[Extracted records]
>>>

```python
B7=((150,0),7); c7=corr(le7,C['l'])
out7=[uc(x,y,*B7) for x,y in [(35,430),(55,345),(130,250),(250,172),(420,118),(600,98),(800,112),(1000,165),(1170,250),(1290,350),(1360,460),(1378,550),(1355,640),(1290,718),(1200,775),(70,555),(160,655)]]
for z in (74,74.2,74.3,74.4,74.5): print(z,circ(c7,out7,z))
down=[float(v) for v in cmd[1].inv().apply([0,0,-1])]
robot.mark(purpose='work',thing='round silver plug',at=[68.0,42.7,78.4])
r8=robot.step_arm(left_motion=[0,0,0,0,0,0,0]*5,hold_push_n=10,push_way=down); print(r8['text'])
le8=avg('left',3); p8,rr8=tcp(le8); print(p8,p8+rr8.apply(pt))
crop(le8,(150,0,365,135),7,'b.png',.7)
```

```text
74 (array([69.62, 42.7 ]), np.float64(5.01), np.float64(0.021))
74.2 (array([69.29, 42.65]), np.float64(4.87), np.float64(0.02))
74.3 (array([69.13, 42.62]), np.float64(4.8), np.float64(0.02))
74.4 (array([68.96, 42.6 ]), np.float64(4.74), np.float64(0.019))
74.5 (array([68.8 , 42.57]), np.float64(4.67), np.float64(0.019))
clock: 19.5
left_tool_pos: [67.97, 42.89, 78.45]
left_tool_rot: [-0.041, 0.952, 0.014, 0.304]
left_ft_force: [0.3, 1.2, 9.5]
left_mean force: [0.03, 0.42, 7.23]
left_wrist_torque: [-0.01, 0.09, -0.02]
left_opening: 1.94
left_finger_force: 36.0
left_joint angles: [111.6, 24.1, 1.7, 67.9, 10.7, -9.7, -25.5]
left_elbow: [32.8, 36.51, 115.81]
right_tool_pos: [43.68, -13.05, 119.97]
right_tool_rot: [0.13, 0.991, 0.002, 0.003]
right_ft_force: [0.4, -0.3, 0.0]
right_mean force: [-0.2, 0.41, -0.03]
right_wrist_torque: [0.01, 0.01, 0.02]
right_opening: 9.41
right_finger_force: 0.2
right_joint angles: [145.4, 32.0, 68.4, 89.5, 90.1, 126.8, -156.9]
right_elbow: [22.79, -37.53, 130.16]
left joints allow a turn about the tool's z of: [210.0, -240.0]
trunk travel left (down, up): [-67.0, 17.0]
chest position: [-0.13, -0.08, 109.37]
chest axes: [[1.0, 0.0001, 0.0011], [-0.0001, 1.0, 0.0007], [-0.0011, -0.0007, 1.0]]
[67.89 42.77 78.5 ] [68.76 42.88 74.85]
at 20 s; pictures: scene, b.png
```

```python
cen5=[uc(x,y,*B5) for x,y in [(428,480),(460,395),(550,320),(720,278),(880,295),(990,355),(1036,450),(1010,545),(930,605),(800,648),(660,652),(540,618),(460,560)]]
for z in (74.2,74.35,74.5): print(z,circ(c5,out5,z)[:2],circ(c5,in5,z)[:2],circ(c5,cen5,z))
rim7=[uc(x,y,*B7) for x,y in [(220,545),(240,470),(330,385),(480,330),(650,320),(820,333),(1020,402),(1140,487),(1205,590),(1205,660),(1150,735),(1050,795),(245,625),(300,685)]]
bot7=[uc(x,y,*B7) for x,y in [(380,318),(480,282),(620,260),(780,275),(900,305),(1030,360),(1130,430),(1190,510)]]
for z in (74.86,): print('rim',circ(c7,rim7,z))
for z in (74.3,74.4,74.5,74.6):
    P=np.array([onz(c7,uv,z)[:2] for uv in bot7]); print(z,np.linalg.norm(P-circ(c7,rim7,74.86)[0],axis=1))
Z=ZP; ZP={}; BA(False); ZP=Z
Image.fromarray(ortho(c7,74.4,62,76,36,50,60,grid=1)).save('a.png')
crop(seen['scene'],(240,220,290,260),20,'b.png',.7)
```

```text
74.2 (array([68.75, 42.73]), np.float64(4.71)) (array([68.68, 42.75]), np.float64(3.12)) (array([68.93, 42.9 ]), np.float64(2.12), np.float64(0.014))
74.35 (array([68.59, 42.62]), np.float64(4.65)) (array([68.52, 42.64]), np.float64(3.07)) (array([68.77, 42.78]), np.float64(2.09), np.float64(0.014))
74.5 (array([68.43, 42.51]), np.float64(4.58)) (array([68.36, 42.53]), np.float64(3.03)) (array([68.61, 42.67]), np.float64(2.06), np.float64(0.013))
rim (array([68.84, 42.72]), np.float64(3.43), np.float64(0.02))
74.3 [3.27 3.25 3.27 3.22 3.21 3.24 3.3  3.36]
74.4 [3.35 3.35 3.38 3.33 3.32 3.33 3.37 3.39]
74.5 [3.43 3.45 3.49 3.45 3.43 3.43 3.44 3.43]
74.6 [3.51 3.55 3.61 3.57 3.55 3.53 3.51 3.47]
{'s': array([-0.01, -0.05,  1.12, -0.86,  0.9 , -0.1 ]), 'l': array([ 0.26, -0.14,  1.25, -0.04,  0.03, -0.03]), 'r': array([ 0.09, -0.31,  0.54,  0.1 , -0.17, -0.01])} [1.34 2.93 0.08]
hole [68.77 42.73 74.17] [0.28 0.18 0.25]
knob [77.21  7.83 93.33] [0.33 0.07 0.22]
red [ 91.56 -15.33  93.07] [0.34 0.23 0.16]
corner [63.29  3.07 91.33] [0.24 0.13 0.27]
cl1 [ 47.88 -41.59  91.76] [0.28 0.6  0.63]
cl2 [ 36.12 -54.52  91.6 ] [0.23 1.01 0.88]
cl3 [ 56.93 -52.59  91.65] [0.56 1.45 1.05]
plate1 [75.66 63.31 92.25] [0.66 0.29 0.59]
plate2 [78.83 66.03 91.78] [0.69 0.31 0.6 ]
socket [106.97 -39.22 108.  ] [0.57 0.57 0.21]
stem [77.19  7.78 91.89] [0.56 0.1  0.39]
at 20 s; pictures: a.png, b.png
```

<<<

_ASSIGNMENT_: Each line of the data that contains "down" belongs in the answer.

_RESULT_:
down=[float(v) for v in cmd[1].inv().apply([0,0,-1])]
r8=robot.step_arm(left_motion=[0,0,0,0,0,0,0]*5,hold_push_n=10,push_way=down); print(r8['text'])
trunk travel left (down, up): [-67.0, 17.0]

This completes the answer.